A view of Fort Detrick on July 15, 2021.

A view of Fort Detrick on July 15, 2021. (Karl Merton Ferron, The Baltimore Sun/TNS)

(Tribune News Service) — As the U.S. Army continues determining how best to clean up groundwater contamination caused by a former biowarfare test site in Frederick, Md., researchers are also studying what protective technology should be added to houses and condominiums planned to be built nearby.

Construction on the second phase of the Waverley View development is expected to begin toward the end of next year, said Christopher Dorment, chairman and owner of the Virginia-based Rocky Gorge Development.

This phase, with 122 houses and 180 condominiums, Dorment said, is planned for the 23-acre parcel between Shookstown Road and the southwest fence line of Fort Detrick's Area B.

Area B, a 399-acre property encircled by Kemp Lane and Shookstown Road, was used in the mid-20th century to test biological warfare materials.

Because of how scientists disposed of hazardous waste then — in unlined trenches and pits — the site's groundwater is contaminated.

Army scientists have spent decades studying the extent of the contamination and trying to address it.

In 2013 and 2014, they drilled monitoring wells just outside the Area B southwest fence line. Groundwater samples taken from these wells detected levels of contamination that could potentially harm residents of homes built on top of the property, if steps weren't taken to protect them.

Last year and this year, the Army drilled more wells on the future site of Phase 2 of the Waverley View development.
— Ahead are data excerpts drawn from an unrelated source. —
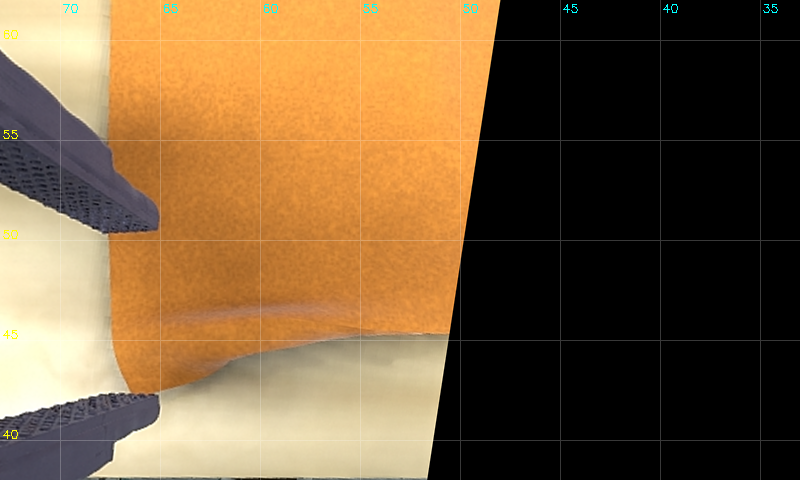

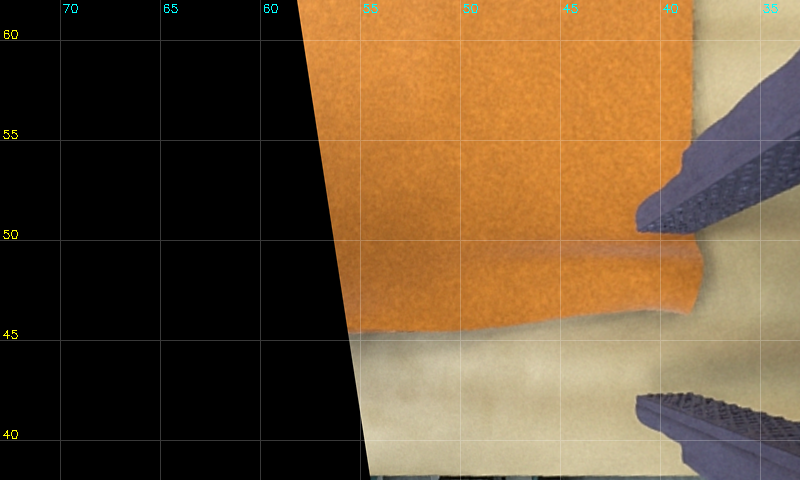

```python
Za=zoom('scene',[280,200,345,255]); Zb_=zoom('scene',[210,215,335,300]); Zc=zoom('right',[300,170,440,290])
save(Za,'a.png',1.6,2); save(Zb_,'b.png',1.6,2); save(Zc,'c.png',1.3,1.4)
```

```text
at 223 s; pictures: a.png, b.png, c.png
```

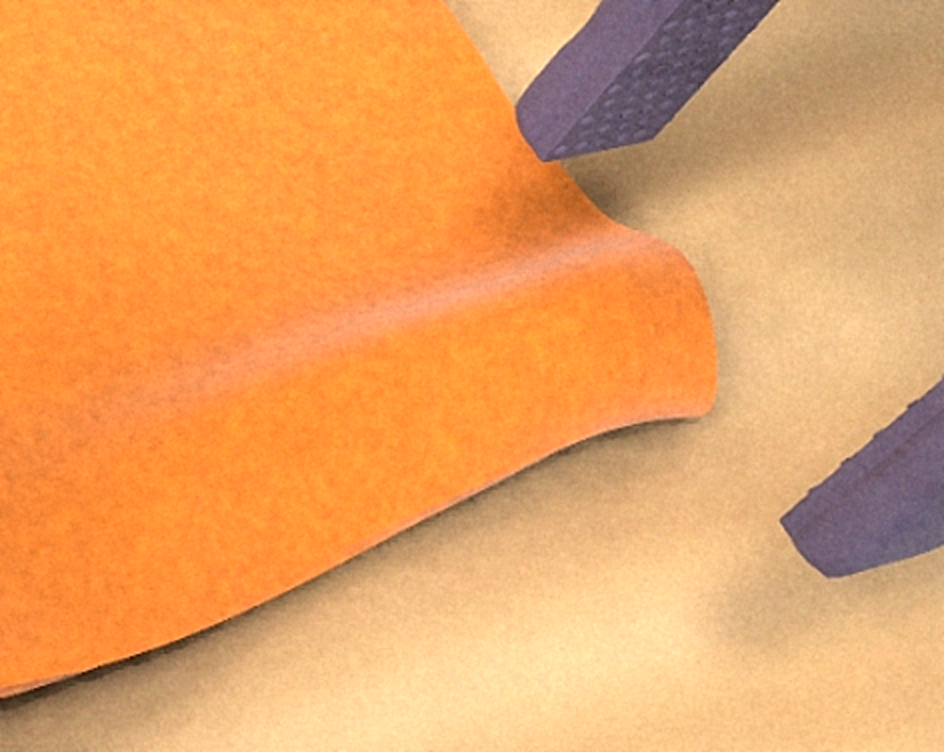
Scientists wanted to see how far the contamination extended.

Results from the wells, installed farther from the fence line, did not detect potentially harmful levels of contamination in the groundwater.

A project manager for the U.S. Army Corps of Engineers presented data from the monitoring wells in October to the Restoration Advisory Board, which oversees Area B groundwater clean-up activities.
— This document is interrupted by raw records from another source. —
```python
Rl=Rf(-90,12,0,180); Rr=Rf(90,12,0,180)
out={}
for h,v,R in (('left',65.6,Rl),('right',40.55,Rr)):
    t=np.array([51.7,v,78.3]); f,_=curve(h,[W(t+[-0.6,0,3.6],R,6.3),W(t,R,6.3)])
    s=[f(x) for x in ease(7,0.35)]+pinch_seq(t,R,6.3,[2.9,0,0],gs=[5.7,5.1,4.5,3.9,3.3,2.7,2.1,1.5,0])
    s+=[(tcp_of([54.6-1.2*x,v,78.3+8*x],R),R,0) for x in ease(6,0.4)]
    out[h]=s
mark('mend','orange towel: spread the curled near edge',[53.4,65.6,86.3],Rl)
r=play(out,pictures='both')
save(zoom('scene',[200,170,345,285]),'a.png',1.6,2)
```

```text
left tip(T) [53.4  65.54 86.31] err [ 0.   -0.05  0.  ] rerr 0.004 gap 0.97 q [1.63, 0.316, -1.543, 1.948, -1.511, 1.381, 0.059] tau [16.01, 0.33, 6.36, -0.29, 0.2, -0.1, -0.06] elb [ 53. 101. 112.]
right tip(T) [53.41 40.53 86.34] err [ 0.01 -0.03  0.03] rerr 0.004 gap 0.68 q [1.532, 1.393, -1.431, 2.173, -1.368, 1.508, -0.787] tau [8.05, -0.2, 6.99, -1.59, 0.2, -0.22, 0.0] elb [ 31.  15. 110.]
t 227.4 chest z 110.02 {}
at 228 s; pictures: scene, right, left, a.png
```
The Army plans to collect more well samples in December 2022 and March 2023, said Brianne Witman, the project manager.

Dorment doesn't want future Waverley View residents to worry about how living at the development might affect their health.
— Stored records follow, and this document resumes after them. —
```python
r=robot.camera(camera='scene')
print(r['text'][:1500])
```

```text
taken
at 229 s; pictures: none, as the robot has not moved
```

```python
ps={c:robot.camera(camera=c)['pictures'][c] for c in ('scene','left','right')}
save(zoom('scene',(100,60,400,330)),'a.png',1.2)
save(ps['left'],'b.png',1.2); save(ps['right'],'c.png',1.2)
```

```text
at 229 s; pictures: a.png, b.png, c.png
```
Considering how federal and state agencies have scrutinized the project, it is shaping up to be incredibly safe, he said.

"They feel, and I feel, that if any measures need to be taken [to protect residents], they're going to be taken, and people are not going to be in any risk whatsoever," he said. "We're doing what we can to comply with their direction."

Risk of vapor intrusion

When the groundwater beneath a building is contaminated — as it is at and around Area B — there's a danger of "vapor intrusion."

In this process, chemicals dissolved in a property's groundwater can enter buildings through basements or foundations.

Chemicals can then degrade the quality of indoor air and harm people, especially those who are pregnant, or elderly or young children, or those with a compromised immune system.

However, the effects of vapor intrusion can be mitigated by installing certain technologies.

The Army would be responsible for paying for adding these technologies to homes with the potential for vapor intrusion, said Gary Zolyak, an attorney for the Army.

Construction isn't expected to start on houses beside the Area B fence line — where potentially risky levels of contamination have been identified — for six or seven years, Dorment said.

That gives the Army time to work with Dorment's team to determine the technology needed during the houses' construction to protect future residents from vapor intrusion, said Joseph Gortva, chief of Fort Detrick's Environmental Management Division.

Because of how the groundwater flows, the Army is not concerned about vapor intrusion affecting other portions of the Waverley View development, including the 70-acre parcel south of Shookstown Road.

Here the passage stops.